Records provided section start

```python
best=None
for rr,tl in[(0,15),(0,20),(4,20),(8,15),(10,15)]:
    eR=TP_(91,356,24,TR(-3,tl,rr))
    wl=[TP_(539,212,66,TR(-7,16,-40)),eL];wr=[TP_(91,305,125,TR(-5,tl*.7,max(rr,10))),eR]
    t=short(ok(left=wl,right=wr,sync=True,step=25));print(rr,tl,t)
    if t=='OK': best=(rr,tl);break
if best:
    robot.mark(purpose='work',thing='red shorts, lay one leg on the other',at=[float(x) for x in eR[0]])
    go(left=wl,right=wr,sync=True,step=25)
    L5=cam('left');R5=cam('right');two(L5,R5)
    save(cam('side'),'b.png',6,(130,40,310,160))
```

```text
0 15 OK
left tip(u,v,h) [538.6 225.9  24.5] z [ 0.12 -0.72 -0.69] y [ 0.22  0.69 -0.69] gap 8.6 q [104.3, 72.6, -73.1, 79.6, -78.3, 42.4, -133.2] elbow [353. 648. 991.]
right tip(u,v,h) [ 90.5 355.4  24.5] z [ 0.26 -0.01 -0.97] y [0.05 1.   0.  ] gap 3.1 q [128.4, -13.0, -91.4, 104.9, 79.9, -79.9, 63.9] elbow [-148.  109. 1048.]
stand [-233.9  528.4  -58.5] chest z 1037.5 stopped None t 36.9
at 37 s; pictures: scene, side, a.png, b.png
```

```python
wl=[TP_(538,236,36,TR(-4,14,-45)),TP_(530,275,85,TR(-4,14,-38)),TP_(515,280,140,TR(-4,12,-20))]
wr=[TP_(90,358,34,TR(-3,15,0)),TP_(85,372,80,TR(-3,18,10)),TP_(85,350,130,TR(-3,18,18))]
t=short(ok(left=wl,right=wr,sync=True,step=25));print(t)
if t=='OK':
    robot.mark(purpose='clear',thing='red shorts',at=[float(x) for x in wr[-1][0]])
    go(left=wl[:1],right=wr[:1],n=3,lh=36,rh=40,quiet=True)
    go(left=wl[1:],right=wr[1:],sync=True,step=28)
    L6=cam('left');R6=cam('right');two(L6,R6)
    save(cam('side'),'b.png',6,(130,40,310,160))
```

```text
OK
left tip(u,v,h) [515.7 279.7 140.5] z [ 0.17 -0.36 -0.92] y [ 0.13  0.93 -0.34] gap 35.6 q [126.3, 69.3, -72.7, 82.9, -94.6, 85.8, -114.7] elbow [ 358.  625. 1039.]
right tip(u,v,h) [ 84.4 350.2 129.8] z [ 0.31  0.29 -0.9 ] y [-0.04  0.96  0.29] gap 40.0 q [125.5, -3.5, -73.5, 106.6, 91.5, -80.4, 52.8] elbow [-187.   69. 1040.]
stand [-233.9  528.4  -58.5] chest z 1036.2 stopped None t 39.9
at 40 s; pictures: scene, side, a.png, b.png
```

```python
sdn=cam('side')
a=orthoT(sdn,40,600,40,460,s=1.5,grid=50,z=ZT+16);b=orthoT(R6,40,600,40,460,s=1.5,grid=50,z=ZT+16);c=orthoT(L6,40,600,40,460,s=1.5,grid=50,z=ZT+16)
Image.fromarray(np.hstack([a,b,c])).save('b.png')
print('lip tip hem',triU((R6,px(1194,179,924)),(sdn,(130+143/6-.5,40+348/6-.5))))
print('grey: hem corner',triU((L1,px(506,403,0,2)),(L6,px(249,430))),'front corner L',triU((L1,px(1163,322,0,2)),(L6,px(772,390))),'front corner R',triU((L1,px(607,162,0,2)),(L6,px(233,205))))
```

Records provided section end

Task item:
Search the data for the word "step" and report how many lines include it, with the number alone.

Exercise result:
4